While 3D printing (also known as additive manufacturing) has been capable of producing a range of objects, it still lacks the ability to fabricate more complex devices that are essentially ready-to-go right out of the printer. One of the challenges is the requirement for post-printing assembly. An outside party is required to put them together.

A group from MIT’s Computer Science and Artificial Intelligence Laboratory (CSAIL) recently developed a new system to print functional, custom-made devices and robots, without human intervention. 

This type of “one-stop shop” could be beneficial for product developers, makers, researchers, and educators looking to rapidly prototype things like wearables, robots, and printed electronics. 
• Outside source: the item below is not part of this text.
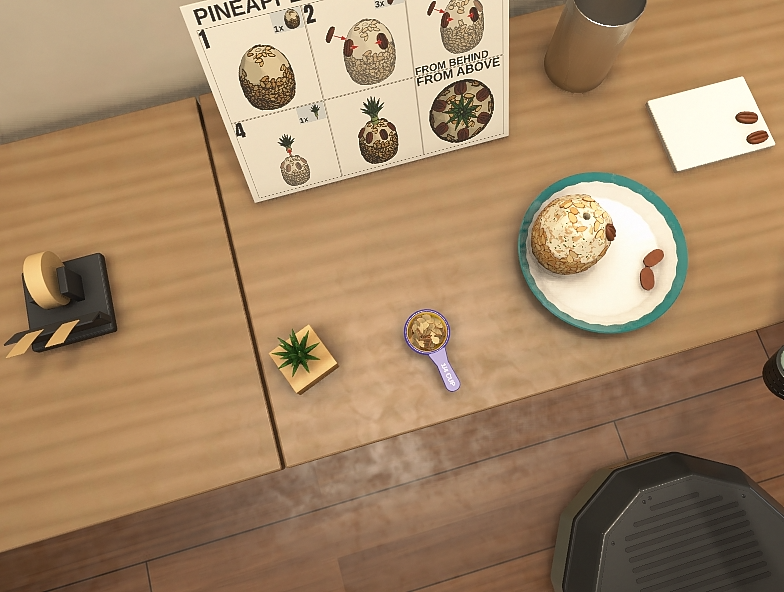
Their single system uses a three-ingredient recipe that lets users create structural geometry, print traces, and assemble electronic components like sensors and actuators. 

“LaserFactory” has two parts that work in harmony: a software toolkit that allows users to design custom devices, and a hardware platform that fabricates them. 
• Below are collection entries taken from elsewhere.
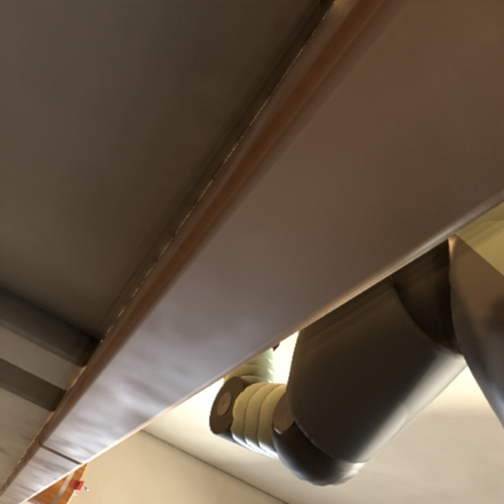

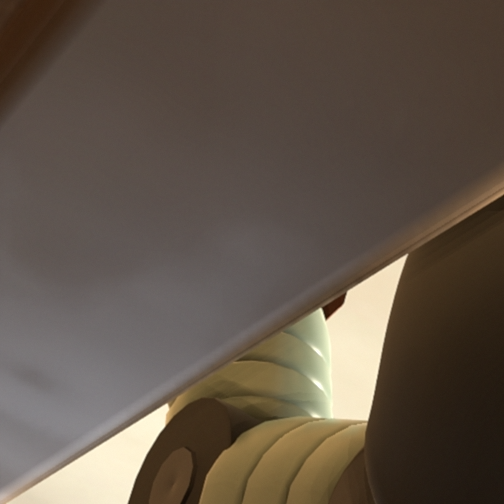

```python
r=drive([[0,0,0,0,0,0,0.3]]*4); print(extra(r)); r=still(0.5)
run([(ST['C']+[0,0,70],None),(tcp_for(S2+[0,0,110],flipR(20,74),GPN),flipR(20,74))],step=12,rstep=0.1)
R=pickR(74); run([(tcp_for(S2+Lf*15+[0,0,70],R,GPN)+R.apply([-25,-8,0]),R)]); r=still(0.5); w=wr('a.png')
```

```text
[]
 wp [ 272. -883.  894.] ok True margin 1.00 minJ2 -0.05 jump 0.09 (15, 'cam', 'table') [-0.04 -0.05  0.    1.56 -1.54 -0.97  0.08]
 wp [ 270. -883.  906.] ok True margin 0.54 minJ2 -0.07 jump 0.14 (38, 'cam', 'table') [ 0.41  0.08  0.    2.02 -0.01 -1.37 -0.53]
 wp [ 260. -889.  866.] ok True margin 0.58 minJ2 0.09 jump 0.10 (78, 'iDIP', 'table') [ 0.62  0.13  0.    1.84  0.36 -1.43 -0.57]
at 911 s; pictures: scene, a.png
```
“By leveraging widely available manufacturing platforms like 3D printers and laser cutters, LaserFactory is the first system that integrates these capabilities and automates the full pipeline for making functional devices in one system,” says the team. 

As an example, “let’s say a user has aspirations to create their own drone. They’d first design their device by placing components on it from a parts library, and then draw on circuit traces, which are the copper or aluminum lines on a printed circuit board that allow electricity to flow between electronic components. They’d then finalize the drone’s geometry in the 2D editor. In this case, they’d use propellers and batteries on the canvas, wire them up to make electrical connections, and draw the perimeter to define the quadcopter’s shape.” 

As well as fine-tuning the current system, the researchers hope to build on this technology by exploring how to create a fuller range of 3D geometries, potentially through integrating traditional 3D printing into the process, mit.edu.reports.